Andrea padded up the stairs with her travel mug of coffee because she still behaved like a commuter, even though she had been working in the basement for the past five years. “I think we should probably shovel.”
“I’ll get to it,” said Steve.
“What’s wrong?”
“Nothing.” He handed Andrea the yellow pad.
“You’re writing to Jeff?”
“He’s actually doing well.”
“Huh,” said Andrea, as she leafed through Steve’s letter.
“Are you reading?”
“At the time I left Hillier-Nelson,” Andrea read aloud, “I felt we were chasing new platforms instead of developing ideas, sacrificing the good for the expedient. We were selling our birthright—giving up on books and readers.
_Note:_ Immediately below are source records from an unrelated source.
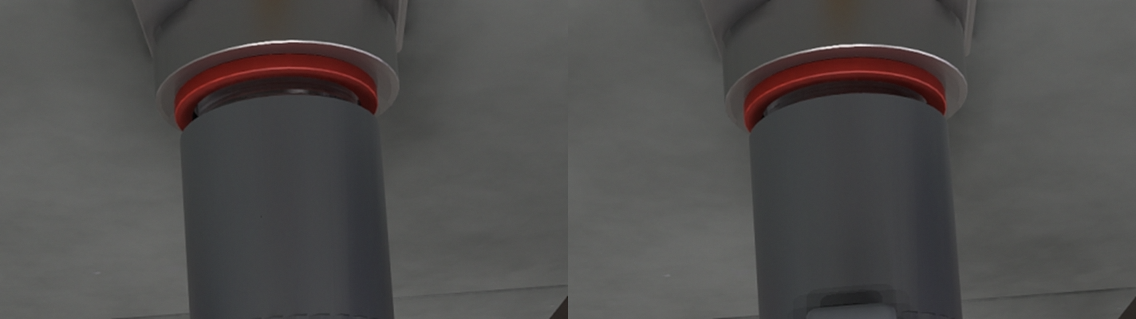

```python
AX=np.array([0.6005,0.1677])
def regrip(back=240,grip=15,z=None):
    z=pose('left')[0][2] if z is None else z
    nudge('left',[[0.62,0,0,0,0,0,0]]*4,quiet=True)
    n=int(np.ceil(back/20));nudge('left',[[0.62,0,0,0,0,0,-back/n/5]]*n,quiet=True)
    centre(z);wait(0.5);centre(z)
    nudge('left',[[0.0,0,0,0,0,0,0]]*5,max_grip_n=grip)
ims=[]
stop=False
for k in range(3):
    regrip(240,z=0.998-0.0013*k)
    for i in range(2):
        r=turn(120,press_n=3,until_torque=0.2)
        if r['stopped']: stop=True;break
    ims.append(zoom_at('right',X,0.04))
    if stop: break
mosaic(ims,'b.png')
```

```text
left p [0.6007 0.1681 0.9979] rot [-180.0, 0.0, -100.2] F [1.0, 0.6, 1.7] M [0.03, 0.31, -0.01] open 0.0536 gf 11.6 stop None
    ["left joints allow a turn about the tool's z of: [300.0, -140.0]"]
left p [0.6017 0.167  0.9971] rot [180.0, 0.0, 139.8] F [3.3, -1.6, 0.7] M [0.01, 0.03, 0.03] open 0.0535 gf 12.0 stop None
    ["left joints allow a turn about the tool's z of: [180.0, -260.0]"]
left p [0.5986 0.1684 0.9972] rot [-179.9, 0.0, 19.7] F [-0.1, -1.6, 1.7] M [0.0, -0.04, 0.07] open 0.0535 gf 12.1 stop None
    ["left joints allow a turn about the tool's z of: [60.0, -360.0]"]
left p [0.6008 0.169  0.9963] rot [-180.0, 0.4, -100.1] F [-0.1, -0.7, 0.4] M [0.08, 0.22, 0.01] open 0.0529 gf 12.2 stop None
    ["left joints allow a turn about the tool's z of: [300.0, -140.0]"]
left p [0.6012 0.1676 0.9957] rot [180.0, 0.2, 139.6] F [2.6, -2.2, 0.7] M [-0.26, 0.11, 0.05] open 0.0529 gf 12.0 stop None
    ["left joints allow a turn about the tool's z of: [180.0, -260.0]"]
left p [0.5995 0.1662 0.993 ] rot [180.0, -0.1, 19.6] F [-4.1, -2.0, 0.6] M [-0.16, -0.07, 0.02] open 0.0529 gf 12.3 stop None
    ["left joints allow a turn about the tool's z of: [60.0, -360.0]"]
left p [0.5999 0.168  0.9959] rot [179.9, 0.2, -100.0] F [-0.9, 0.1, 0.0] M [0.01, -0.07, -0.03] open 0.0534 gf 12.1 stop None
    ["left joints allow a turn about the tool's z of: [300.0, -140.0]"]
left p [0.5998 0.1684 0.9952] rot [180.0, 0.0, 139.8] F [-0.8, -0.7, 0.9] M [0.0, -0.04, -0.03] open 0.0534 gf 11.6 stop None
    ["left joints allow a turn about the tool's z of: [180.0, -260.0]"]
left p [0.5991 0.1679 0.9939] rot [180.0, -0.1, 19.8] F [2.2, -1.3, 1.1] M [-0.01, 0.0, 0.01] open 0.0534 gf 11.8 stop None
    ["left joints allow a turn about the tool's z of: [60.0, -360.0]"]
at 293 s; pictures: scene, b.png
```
It was terrible to watch. In fact, it was a tragedy. Even so, despite everything, I still believe that—” Andrea looked up. “You sound like Anne Frank.”
“Keep going.”
“Books are not units. Content is not product. Good prose is vital, albeit increasingly rare, and we must resist the constant debasement and cheapening of words and the thoughts they represent. This is a sacred trust.” She flipped the page. “When are you going to say you’re looking for a job?”
“I don’t know if there is a job,” said Steve. “I’m reaching out.”
“Oh, okay.”
“You think it’s too much.”
She didn’t answer.
“You think it’s grandiloquent.”
“I didn’t say that!”
“You don’t have to!”
She turned pages scribed heavily in ballpoint. “This must be three thousand words!”
“That’s your response?”
“I thought you wanted me to look this over.”
“I didn’t ask for a word count.”
“I wasn’t counting!”
“Then tell me what you think.”
She kept leafing. “It’s heartfelt.”
“Heartfelt?” He snatched back his legal pad.
“I didn’t mean it pejoratively.”
“Oh, you meant it in a heartfelt way?”
“Steve!”
“I’m just asking what you think.”
“It’s too long.”
“Fine! I’ll cut it.”
He said this, but cut nothing. He typed just what he had written—not because it was good, but because it was true.
I still believe in art. I still believe in poetry.
Cogent prose is the one resource we lack, and yet, clear writing is as important as fresh water and clean energy.
He reread these words and sent the email. Then he went out to brave the drifts.
—
After shoveling the walk and driveway (he did not die) Steve checked his inbox. Nothing. No reply for several hours. He did not hear back from Jeff all day.
The next morning it snowed again, but just a little. Steve dug out the car for Andrea and touched up the driveway. He didn’t have to shovel perfectly, but it felt good once he started. He scraped off every bit of ice.
Then he stamped inside, kicked off his boots, and reread his credo.
It was indeed grandiloquent, and he saw a typo—outage where he meant to say outrage.
His message did seem bloated, and he had not, in fact, asked Jeff directly about employment; he’d only suggested meeting sometime for coffee.
It was all too long, too weird, and at the same time way too subtle. Jeff wasn’t gonna answer this.
But no! That evening, Jeff Rosencrantz wrote back. Hi Steve! Great to hear from you. Your email came at such a great time. Our little outfit is expanding!
And lo, Steve woke early Monday morning, and drove to Panera Bread, where Jeff was waiting with his laptop and a stack of books and coffee.
“Hey!” Jeff stood and shook Steve’s hand, and clapped him on the shoulder, and he was just as friendly as if no time had passed, although he had no hair left, and he was fifty pounds heavier than he had been in college. “How are you, man?”
“I can’t complain,” said Steve, although this wasn’t true.
“Still writing poetry?”
“A little,” Steve said, although this wasn’t true either.
“I loved your stuff,” Jeff told him.
“Really?”
“I still remember the one about the orange. The one that got all those awards.”
Steve nodded, although the poem had been about an apricot. “Just one award.”
“Oh, only one!” Jeff said good-naturedly.
Steve went up to the counter, where he resisted a vanilla cinnamon roll. “Are you still writing plays?” he asked when he returned with coffee.
“No!” Jeff told him. “Work has been insane. Your message could not have come at a better time. I need good people. Desperately. We have so many books scheduled we cannot keep up.”
Steve said, “Well, that’s good to hear.”